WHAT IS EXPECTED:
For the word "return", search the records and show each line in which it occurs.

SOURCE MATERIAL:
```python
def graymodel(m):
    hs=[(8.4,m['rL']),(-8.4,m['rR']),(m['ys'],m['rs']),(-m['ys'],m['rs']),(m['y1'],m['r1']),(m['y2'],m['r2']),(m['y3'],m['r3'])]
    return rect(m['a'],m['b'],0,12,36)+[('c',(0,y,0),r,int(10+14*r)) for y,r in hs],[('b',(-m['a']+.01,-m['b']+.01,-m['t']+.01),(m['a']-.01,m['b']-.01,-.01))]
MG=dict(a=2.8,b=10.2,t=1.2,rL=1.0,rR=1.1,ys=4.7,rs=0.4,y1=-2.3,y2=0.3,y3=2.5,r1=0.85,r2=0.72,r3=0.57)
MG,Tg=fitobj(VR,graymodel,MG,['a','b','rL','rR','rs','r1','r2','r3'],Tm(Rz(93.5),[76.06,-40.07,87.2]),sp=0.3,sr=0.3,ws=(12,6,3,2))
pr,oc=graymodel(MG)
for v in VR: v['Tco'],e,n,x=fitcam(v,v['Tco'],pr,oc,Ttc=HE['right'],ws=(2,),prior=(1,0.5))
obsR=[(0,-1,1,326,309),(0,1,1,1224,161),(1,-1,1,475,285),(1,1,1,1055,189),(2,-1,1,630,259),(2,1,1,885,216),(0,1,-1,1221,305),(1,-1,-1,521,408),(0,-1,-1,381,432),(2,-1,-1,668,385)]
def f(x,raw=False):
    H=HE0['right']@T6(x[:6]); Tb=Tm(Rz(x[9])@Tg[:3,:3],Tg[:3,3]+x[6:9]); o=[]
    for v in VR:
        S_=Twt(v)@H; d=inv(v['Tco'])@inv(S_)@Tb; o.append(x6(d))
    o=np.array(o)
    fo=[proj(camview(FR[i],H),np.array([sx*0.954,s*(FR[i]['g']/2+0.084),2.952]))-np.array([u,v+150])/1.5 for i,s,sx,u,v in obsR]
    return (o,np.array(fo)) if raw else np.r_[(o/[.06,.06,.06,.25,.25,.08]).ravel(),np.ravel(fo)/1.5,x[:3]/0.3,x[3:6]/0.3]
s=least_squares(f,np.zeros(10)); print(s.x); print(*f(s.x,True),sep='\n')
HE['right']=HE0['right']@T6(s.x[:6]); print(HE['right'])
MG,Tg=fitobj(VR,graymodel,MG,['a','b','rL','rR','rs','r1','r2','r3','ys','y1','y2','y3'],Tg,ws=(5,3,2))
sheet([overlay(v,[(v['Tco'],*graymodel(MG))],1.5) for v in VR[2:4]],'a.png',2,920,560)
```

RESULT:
    return rect(m['a'],m['b'],0,12,36)+[('c',(0,y,0),r,int(10+14*r)) for y,r in hs],[('b',(-m['a']+.01,-m['b']+.01,-m['t']+.01),(m['a']-.01,m['b']-.01,-.01))]
    return (o,np.array(fo)) if raw else np.r_[(o/[.06,.06,.06,.25,.25,.08]).ravel(),np.ravel(fo)/1.5,x[:3]/0.3,x[3:6]/0.3]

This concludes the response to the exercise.